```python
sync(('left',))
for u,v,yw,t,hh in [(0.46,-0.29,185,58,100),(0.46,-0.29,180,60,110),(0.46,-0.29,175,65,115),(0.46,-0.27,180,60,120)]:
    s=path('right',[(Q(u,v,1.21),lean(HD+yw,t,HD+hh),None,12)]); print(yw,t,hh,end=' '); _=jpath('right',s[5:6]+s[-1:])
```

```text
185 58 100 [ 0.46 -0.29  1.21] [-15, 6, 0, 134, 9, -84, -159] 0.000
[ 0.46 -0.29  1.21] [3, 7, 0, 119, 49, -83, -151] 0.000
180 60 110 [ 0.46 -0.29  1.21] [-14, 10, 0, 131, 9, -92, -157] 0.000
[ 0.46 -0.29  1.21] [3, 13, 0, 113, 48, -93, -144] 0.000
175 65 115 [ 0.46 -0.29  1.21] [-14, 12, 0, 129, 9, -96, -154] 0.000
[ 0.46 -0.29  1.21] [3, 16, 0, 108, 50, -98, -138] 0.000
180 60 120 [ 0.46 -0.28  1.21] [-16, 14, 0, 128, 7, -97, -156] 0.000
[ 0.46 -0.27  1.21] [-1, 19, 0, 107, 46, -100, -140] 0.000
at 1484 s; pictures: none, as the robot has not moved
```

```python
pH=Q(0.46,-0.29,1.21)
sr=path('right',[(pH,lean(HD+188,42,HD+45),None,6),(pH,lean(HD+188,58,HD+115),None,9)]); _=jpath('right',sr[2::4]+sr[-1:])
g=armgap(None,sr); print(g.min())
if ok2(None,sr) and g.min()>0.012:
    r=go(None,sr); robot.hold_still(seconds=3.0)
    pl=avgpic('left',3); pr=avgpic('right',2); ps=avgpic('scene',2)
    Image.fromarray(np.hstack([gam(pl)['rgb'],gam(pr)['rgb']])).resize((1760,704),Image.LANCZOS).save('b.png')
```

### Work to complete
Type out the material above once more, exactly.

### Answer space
```python
sync(('left',))
for u,v,yw,t,hh in [(0.46,-0.29,185,58,100),(0.46,-0.29,180,60,110),(0.46,-0.29,175,65,115),(0.46,-0.27,180,60,120)]:
    s=path('right',[(Q(u,v,1.21),lean(HD+yw,t,HD+hh),None,12)]); print(yw,t,hh,end=' '); _=jpath('right',s[5:6]+s[-1:])
```

```text
185 58 100 [ 0.46 -0.29  1.21] [-15, 6, 0, 134, 9, -84, -159] 0.000
[ 0.46 -0.29  1.21] [3, 7, 0, 119, 49, -83, -151] 0.000
180 60 110 [ 0.46 -0.29  1.21] [-14, 10, 0, 131, 9, -92, -157] 0.000
[ 0.46 -0.29  1.21] [3, 13, 0, 113, 48, -93, -144] 0.000
175 65 115 [ 0.46 -0.29  1.21] [-14, 12, 0, 129, 9, -96, -154] 0.000
[ 0.46 -0.29  1.21] [3, 16, 0, 108, 50, -98, -138] 0.000
180 60 120 [ 0.46 -0.28  1.21] [-16, 14, 0, 128, 7, -97, -156] 0.000
[ 0.46 -0.27  1.21] [-1, 19, 0, 107, 46, -100, -140] 0.000
at 1484 s; pictures: none, as the robot has not moved
```

```python
pH=Q(0.46,-0.29,1.21)
sr=path('right',[(pH,lean(HD+188,42,HD+45),None,6),(pH,lean(HD+188,58,HD+115),None,9)]); _=jpath('right',sr[2::4]+sr[-1:])
g=armgap(None,sr); print(g.min())
if ok2(None,sr) and g.min()>0.012:
    r=go(None,sr); robot.hold_still(seconds=3.0)
    pl=avgpic('left',3); pr=avgpic('right',2); ps=avgpic('scene',2)
    Image.fromarray(np.hstack([gam(pl)['rgb'],gam(pr)['rgb']])).resize((1760,704),Image.LANCZOS).save('b.png')
```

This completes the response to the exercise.